With the increasing popularity of AJAX, the upcoming release of ASP.NET AJAX, and seemingly ubiquitous JavaScript UI libraries available one the web, there is one thing that ASP.NET developers seem to be doing a lot more of these days: JavaScript. And if you're like me, you've been bouncing around from tool to plug-in looking for a decent JavaScript productivity and debugging IDE that enables you to do JavaScript just as easily as you do ASP.NET.
Until today I thought the promised land was Orcas, the next version of Visual Studio due in 2007. Orcas will ship with an integrated JavaScript debugger and powerful JavaScript Intellisense engine that will bring the act of programming for the client much closer to the blissful, Intellisense-powered server programming we enjoy today. One of the biggest barriers to wide(r)sperad adoption of AJAX in .NET applications is the lack of good tools for writing and debugging JavaScript, and Orcas will definitely help lower that barrier. But why wait for late 2007 to begin enjoying JavaScript programming?

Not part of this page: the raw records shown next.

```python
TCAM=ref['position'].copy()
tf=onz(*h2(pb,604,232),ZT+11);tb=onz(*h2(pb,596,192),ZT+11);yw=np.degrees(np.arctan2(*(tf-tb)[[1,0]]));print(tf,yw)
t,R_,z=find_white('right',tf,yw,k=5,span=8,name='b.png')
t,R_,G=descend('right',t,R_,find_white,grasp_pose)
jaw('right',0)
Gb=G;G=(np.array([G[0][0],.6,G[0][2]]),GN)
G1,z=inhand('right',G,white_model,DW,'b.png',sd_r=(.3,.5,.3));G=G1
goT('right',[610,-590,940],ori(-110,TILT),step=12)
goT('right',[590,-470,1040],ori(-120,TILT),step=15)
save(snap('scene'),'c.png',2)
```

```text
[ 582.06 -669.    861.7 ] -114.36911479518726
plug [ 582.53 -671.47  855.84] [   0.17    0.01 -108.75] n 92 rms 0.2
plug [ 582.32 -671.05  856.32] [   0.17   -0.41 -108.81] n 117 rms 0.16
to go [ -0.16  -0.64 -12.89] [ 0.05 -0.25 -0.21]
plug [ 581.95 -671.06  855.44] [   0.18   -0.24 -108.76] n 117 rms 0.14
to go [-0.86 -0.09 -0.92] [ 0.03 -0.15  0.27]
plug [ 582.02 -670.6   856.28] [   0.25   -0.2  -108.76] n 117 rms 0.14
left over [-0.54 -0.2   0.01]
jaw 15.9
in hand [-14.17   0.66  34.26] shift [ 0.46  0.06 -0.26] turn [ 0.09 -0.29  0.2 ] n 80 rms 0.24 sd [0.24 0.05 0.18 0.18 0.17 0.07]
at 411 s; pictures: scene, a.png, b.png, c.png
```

An amazing JavaScript/HTML/CSS editor has been built that brings all of the future promises of Orcas to your desktop today. Aptana is the brain child of former JRun developer Paul Colton and it is an incredibly beautiful and powerful tool that provides unparalleled JavaScript (and CSS) editing and debugging tools. And it's free.
Aptana is being developed and distributed under the EPL (Eclipse Public License), which means the binaries and source code are being made publicly available for free. What's more, the EPL allows developers to take EPL licensed software, build proprietary add-ons or modifications, and redistribute them commercially and royalty free. The EPL is much more liberal in that sense than the GPL and it amazes me that a tool as incredible as Aptana is being given away so freely. Aptana is still a beta product, though, so maybe plans for a commercial version will emerge with time. I hope they do because this development team is doing great work.
As telerik developers, we have huge client-side libraries that we can take advantage of with all of the r.a.d.controls. I'm not sure how well suited Aptana is in its current state to help provide "Intellisense" support for the control client-side APIs due to their obfuscated state, but it will certainly make the task of writing JavaScript that consumes those APIs more enjoyable. Perhaps the telerik team can find an easy way to expose their client-side APIs through tools like Aptana and Orcas in the future.
My words can do little justice to the Aptana project, so I encourage you to check out their site (which itself is amazingly well constructed!) and see Aptana firsthand. If Aptana remains a free product once it leaves beta, I think it could easily stand second only to FireFox as one of the best looking and most useful Open Source projects ever created.